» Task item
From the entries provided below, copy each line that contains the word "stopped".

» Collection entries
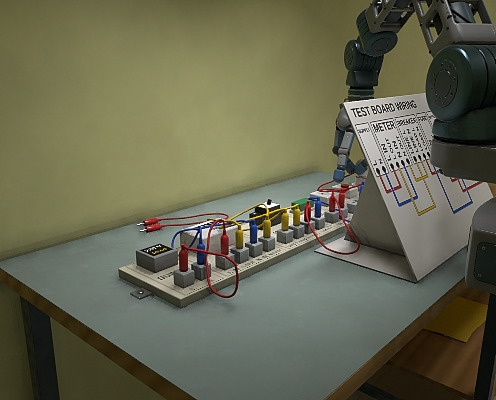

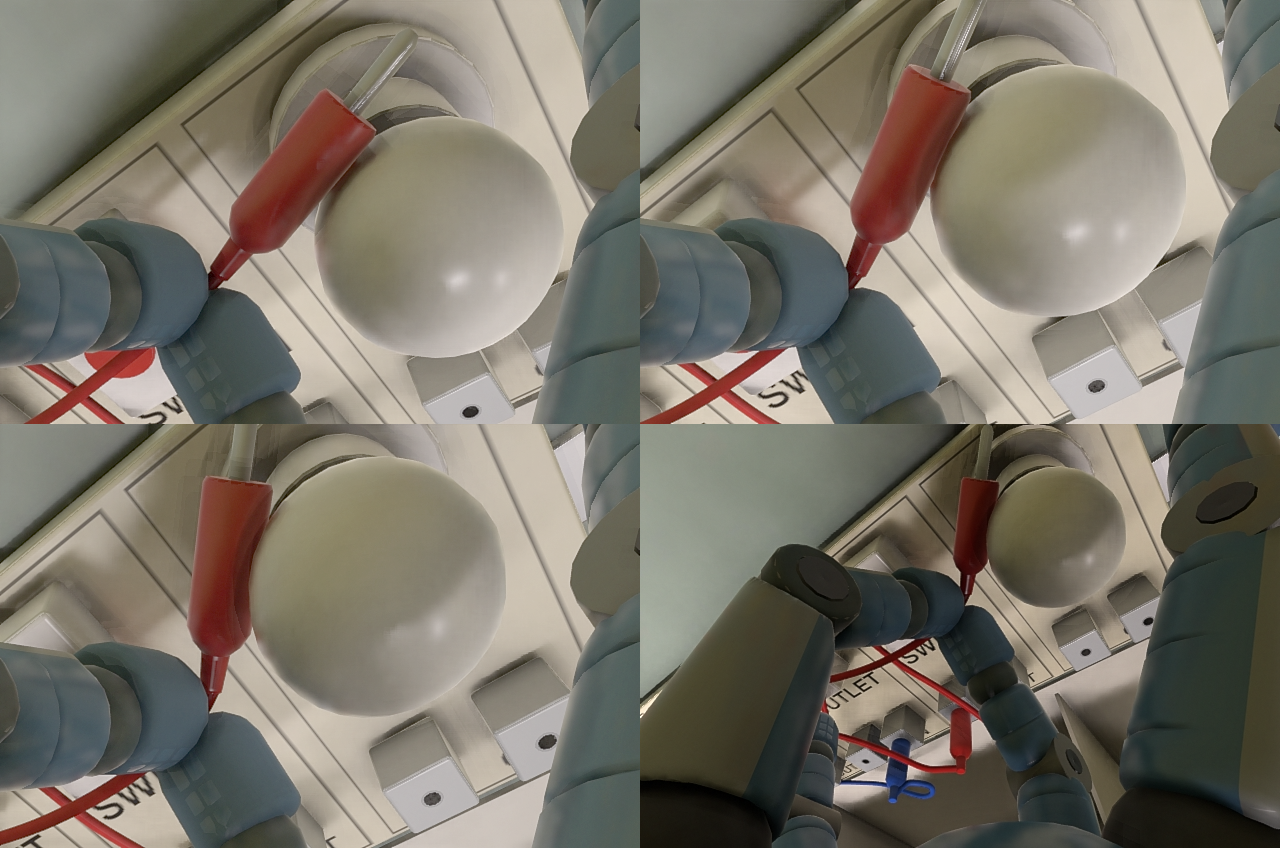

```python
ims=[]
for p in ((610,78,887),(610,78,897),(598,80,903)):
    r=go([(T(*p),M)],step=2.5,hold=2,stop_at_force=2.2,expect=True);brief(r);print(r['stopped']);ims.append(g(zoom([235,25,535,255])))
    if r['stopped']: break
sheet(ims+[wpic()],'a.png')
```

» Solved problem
    r=go([(T(*p),M)],step=2.5,hold=2,stop_at_force=2.2,expect=True);brief(r);print(r['stopped']);ims.append(g(zoom([235,25,535,255])))
    if r['stopped']: break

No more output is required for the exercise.